Oh, the ducks are too cute. Too, too cute. We have too many owls about and nowhere to bring them in at night, or I'd have brought a couple home with us. Maybe in a few years when Danny is older. Anyway, he found an older gentleman willing to listen to him babble at length about the details of various tractors and other assorted farm equipment. That was nice. They sort of bonded over the capabilities of a Belarus Tractor. And yes, I did buy him a couple new ERTL toys because he needed a bulldozer. Look, if a guy needs a bulldozer, who is his mama to argue? And a spreader. And some animals. But you know how it is in those places, the kids start out wanting circular saws and fencing and you end up compromising with a bulldozer. Could be worse I guess, he could be clamouring for a pig castrator.

So anyway, we were already well away from home and decided to pick up a few groceries. Apparently, the Super Nanny is in town trying to straighten out a family with three kids (I don't follow these things, but my understanding is that she is a sort of "life-coach" for a reality programme. I don't know, Google it if you're really
curious). Of course everyone in the neighbourhood is a-flutter because a celebrity has been in town, and they trailed her through the grocer with a camera crew and
screaming kids, etc. I've been getting over a really miserable cold so it was easier than usual to feign interest because all I had to do was stand there and nod with a dumb smile plastered to my face. Usually, my face gives me away.

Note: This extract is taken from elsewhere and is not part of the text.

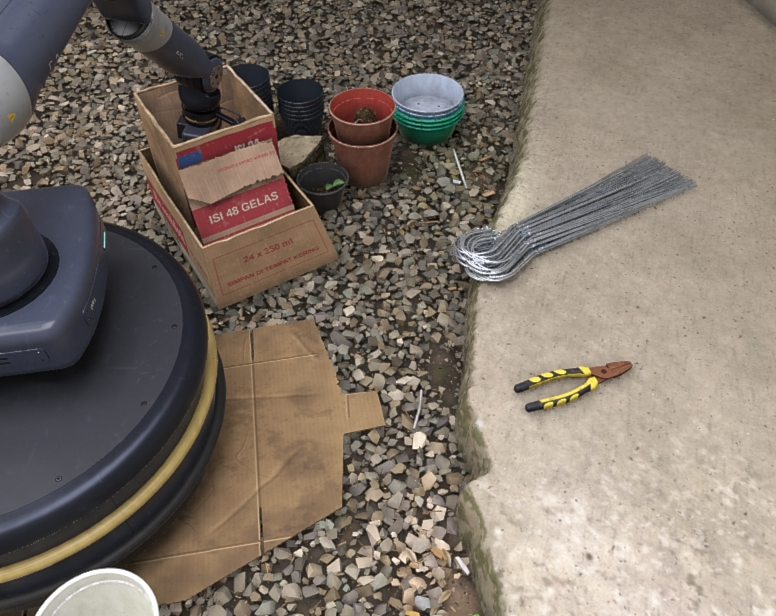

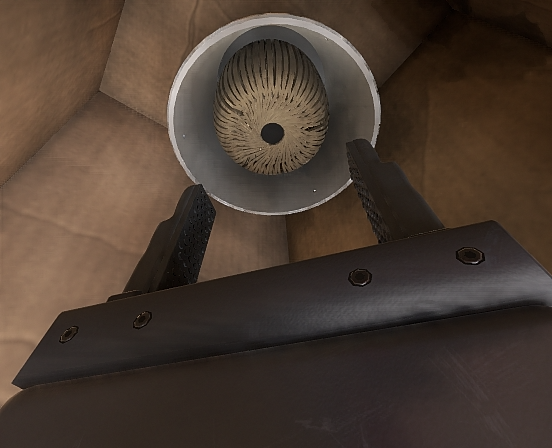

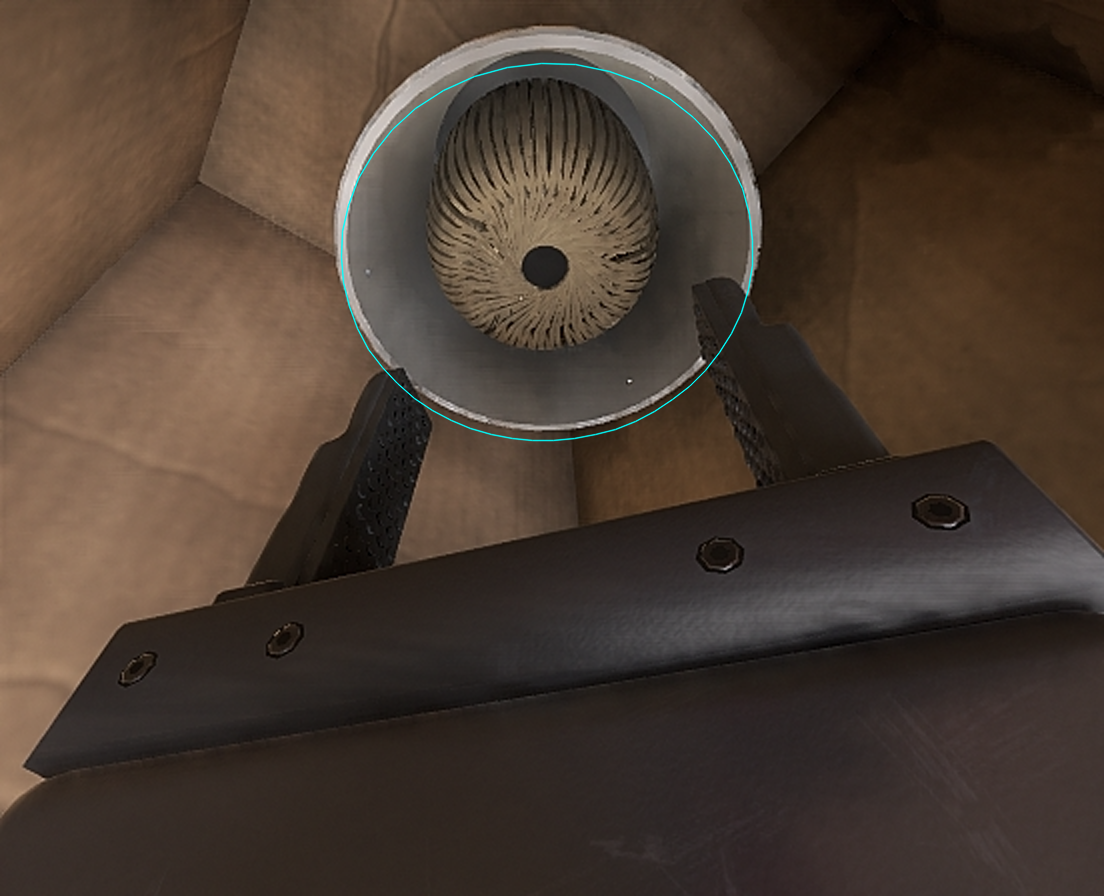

One thing that really caught my eye was the meat department where they had a case of beef spareribs and rib roasts all bearing a sticker proclaiming:
"User Friendly Meat."
I'm starting to think I need to carry the camera with me when I go out-I'd have loved to use that as a banner on the blog.

I'm sure compared to the Super Nanny kids, Danny seems pretty tame-probably compared to most kids. It was strange, every turn we took in the store there was someone trying to give him something. Finally, we get to the check out and a young cashier (he couldn't have been more than 16) smiles at Danny and says:

"Hey little guy, you're such a good boy, these are for you."

-And hands him a box of Conversation Hearts and a Twinkie. A Twinkie! Honest to God. A Real one, not some generic knock-off .The sort of Twinkies my old man used to eat half a box at a time washed down with a bottle of Coke, when he didn't have time to stop for lunch (he drove a truck. Apparently that career path enables people to also consume two Hershey bars, the bottle of Coke and when Twinkies are not available, plain, hard doughnuts that have been sitting in the case at the gas station since early morning. And hot dogs, but that's another story, we were talking about cream-filled sponge cake.

Sure, the candy was useless to them after Valentine's Day, and the Twinkie probably cost them almost nothing, but that was a pretty good windfall for a short trip to the grocer. Hell, even Vic The Butcher didn't hand out Twinkies when I was a kid (but I did get a handful of lollipops presented to me as a bouquet each week). Then, they took our groceries out to the car for us. Seriously. It's like 1970 is alive and well and living in Havelock.

I'm sorry to report that Danny didn't care for the Twinkie and oddly; he claimed it made his mouth itch. I thought that was absurd, so I tasted a bit and surprisingly, it didn't taste as bad as I imagined it would, but about twenty seconds later my mouth started to itch. I should probably Google that, eh?

If you're not allergic to Twinkies, head over to the Russ' Market and mind your manners-maybe you'll get candy and cake too!